From the email;
The gain in performance varies wildly depending on the application in question and the user's hardware. For some games NT synchronization is not a bottleneck and no change can be observed, but for others frame rate improvements of 50 to 150 percent are not atypical.

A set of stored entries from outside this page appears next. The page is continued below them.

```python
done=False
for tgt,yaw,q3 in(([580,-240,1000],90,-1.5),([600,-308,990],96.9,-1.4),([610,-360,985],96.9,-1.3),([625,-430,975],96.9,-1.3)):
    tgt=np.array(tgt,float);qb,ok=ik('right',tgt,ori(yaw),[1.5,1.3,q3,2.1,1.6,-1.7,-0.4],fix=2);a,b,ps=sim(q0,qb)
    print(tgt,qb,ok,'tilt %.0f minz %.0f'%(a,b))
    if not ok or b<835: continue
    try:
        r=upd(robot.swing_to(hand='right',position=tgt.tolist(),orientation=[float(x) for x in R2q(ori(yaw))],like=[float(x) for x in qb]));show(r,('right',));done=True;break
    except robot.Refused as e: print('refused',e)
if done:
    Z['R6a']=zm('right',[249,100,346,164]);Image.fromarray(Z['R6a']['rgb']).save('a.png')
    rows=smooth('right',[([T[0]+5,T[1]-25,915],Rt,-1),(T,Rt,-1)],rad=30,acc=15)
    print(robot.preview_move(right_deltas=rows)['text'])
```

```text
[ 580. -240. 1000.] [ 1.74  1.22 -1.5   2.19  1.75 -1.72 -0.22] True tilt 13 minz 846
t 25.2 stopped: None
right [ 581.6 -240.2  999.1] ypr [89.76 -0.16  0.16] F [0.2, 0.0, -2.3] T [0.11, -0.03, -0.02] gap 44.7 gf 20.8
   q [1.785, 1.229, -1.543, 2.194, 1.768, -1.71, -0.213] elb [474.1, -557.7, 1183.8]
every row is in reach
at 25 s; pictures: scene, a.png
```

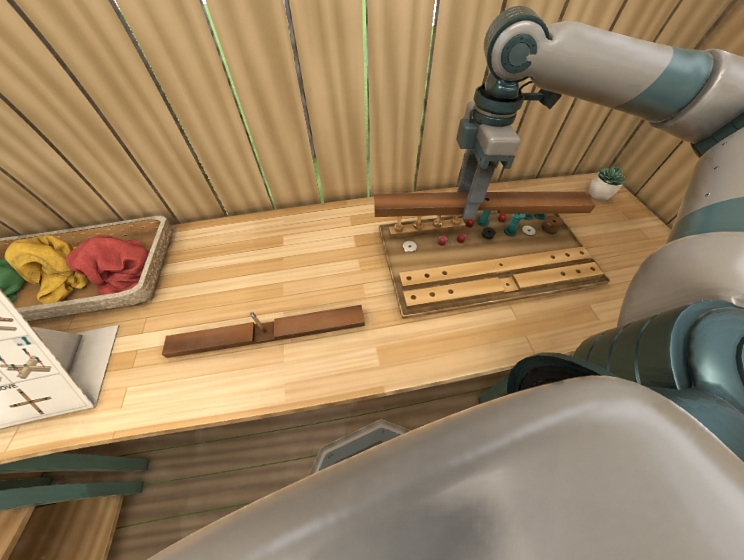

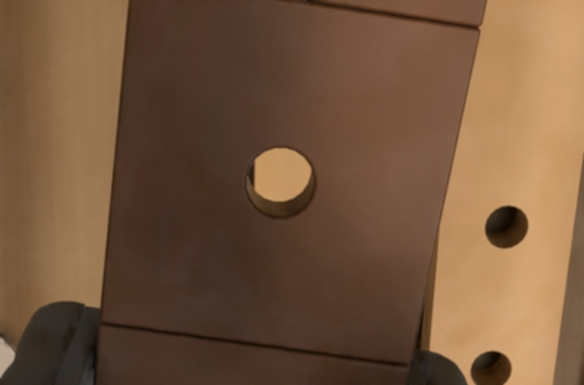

The following table lists frame rate measurements from a variety of games on a variety of hardware, taken by users Dmitry Skvortsov, FuzzyQuils, OnMars, and myself:
| Game | Upstream | ntsync | Improvement |
|---|---|---|---|
| Anger Foot | 69 | 99 | 43% |
| Call of Juarez | 99.8 | 224.1 | 125% |
| Dirt 3 | 110.6 | 860.7 | 678% |
| Forza Horizon | 108 | 160 | 48% |
| Lara Croft: Temple of Osiris | 141 | 326 | 131% |
| Metro 2033 | 164.4 | 199.2 | 21% |
| Resident Evil 2 | 26 | 77 | 196% |
| The Crew | 26 | 51 | 96% |
| Tiny Tina's Wonderlands | 130 | 360 | 177% |
| Total War Saga: Troy | 109 | 146 | 35% |
The whole thing is worth a read to see how this works, but jumps from 110 fps to 860 fps is just insane. The wine team has done some really great shit with this.